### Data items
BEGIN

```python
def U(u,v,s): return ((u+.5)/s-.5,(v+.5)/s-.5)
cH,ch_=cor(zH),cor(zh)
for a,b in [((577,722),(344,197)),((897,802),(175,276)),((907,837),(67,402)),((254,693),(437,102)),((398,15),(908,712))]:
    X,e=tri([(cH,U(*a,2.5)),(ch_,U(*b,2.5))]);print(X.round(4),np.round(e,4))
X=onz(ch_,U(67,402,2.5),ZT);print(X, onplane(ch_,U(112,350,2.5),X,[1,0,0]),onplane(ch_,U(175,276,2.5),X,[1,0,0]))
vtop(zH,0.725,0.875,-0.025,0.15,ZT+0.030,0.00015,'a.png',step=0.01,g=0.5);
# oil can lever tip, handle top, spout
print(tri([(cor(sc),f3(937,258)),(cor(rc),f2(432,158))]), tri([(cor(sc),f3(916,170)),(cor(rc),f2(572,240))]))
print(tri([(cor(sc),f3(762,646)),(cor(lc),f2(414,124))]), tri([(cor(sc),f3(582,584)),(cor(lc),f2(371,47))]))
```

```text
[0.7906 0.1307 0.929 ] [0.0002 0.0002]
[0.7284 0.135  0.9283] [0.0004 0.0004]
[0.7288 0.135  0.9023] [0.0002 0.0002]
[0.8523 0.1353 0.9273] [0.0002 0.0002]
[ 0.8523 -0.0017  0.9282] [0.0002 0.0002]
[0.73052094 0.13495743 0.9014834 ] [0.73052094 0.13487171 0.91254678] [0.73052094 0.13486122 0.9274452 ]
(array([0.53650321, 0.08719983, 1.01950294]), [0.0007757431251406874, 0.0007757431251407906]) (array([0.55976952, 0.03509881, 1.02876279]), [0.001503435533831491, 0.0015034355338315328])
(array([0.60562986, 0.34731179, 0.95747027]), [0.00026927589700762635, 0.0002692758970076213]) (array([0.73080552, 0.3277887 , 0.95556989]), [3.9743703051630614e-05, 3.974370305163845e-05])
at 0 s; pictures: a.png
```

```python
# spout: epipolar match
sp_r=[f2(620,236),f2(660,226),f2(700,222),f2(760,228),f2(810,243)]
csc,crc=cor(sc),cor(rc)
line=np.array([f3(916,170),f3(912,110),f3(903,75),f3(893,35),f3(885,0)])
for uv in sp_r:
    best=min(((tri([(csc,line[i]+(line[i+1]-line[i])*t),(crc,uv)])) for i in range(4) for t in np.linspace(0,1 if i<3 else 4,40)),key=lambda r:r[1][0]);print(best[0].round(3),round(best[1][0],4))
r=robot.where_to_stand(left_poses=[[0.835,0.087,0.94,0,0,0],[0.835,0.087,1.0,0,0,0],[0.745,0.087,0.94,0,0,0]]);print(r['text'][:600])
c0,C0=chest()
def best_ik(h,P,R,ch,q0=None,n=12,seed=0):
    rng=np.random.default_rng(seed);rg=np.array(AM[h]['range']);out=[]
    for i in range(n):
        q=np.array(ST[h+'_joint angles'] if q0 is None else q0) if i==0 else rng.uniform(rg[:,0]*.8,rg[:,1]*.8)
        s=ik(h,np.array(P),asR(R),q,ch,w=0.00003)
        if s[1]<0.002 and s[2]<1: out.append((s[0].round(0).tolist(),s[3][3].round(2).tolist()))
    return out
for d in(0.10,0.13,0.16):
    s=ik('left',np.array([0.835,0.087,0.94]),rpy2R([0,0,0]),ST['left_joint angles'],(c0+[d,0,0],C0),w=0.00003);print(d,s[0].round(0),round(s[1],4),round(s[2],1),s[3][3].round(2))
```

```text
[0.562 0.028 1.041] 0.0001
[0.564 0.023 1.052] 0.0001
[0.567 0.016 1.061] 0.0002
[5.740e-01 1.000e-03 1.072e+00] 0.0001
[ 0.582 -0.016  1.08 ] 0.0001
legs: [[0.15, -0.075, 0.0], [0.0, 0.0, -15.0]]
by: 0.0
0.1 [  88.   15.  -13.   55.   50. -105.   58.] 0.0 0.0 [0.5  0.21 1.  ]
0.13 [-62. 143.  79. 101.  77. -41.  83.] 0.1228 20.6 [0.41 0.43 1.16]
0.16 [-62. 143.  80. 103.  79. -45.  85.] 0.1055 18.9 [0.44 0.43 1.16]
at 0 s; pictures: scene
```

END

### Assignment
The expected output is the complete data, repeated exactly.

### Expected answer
```python
def U(u,v,s): return ((u+.5)/s-.5,(v+.5)/s-.5)
cH,ch_=cor(zH),cor(zh)
for a,b in [((577,722),(344,197)),((897,802),(175,276)),((907,837),(67,402)),((254,693),(437,102)),((398,15),(908,712))]:
    X,e=tri([(cH,U(*a,2.5)),(ch_,U(*b,2.5))]);print(X.round(4),np.round(e,4))
X=onz(ch_,U(67,402,2.5),ZT);print(X, onplane(ch_,U(112,350,2.5),X,[1,0,0]),onplane(ch_,U(175,276,2.5),X,[1,0,0]))
vtop(zH,0.725,0.875,-0.025,0.15,ZT+0.030,0.00015,'a.png',step=0.01,g=0.5);
# oil can lever tip, handle top, spout
print(tri([(cor(sc),f3(937,258)),(cor(rc),f2(432,158))]), tri([(cor(sc),f3(916,170)),(cor(rc),f2(572,240))]))
print(tri([(cor(sc),f3(762,646)),(cor(lc),f2(414,124))]), tri([(cor(sc),f3(582,584)),(cor(lc),f2(371,47))]))
```

```text
[0.7906 0.1307 0.929 ] [0.0002 0.0002]
[0.7284 0.135  0.9283] [0.0004 0.0004]
[0.7288 0.135  0.9023] [0.0002 0.0002]
[0.8523 0.1353 0.9273] [0.0002 0.0002]
[ 0.8523 -0.0017  0.9282] [0.0002 0.0002]
[0.73052094 0.13495743 0.9014834 ] [0.73052094 0.13487171 0.91254678] [0.73052094 0.13486122 0.9274452 ]
(array([0.53650321, 0.08719983, 1.01950294]), [0.0007757431251406874, 0.0007757431251407906]) (array([0.55976952, 0.03509881, 1.02876279]), [0.001503435533831491, 0.0015034355338315328])
(array([0.60562986, 0.34731179, 0.95747027]), [0.00026927589700762635, 0.0002692758970076213]) (array([0.73080552, 0.3277887 , 0.95556989]), [3.9743703051630614e-05, 3.974370305163845e-05])
at 0 s; pictures: a.png
```

```python
# spout: epipolar match
sp_r=[f2(620,236),f2(660,226),f2(700,222),f2(760,228),f2(810,243)]
csc,crc=cor(sc),cor(rc)
line=np.array([f3(916,170),f3(912,110),f3(903,75),f3(893,35),f3(885,0)])
for uv in sp_r:
    best=min(((tri([(csc,line[i]+(line[i+1]-line[i])*t),(crc,uv)])) for i in range(4) for t in np.linspace(0,1 if i<3 else 4,40)),key=lambda r:r[1][0]);print(best[0].round(3),round(best[1][0],4))
r=robot.where_to_stand(left_poses=[[0.835,0.087,0.94,0,0,0],[0.835,0.087,1.0,0,0,0],[0.745,0.087,0.94,0,0,0]]);print(r['text'][:600])
c0,C0=chest()
def best_ik(h,P,R,ch,q0=None,n=12,seed=0):
    rng=np.random.default_rng(seed);rg=np.array(AM[h]['range']);out=[]
    for i in range(n):
        q=np.array(ST[h+'_joint angles'] if q0 is None else q0) if i==0 else rng.uniform(rg[:,0]*.8,rg[:,1]*.8)
        s=ik(h,np.array(P),asR(R),q,ch,w=0.00003)
        if s[1]<0.002 and s[2]<1: out.append((s[0].round(0).tolist(),s[3][3].round(2).tolist()))
    return out
for d in(0.10,0.13,0.16):
    s=ik('left',np.array([0.835,0.087,0.94]),rpy2R([0,0,0]),ST['left_joint angles'],(c0+[d,0,0],C0),w=0.00003);print(d,s[0].round(0),round(s[1],4),round(s[2],1),s[3][3].round(2))
```

```text
[0.562 0.028 1.041] 0.0001
[0.564 0.023 1.052] 0.0001
[0.567 0.016 1.061] 0.0002
[5.740e-01 1.000e-03 1.072e+00] 0.0001
[ 0.582 -0.016  1.08 ] 0.0001
legs: [[0.15, -0.075, 0.0], [0.0, 0.0, -15.0]]
by: 0.0
0.1 [  88.   15.  -13.   55.   50. -105.   58.] 0.0 0.0 [0.5  0.21 1.  ]
0.13 [-62. 143.  79. 101.  77. -41.  83.] 0.1228 20.6 [0.41 0.43 1.16]
0.16 [-62. 143.  80. 103.  79. -45.  85.] 0.1055 18.9 [0.44 0.43 1.16]
at 0 s; pictures: scene
```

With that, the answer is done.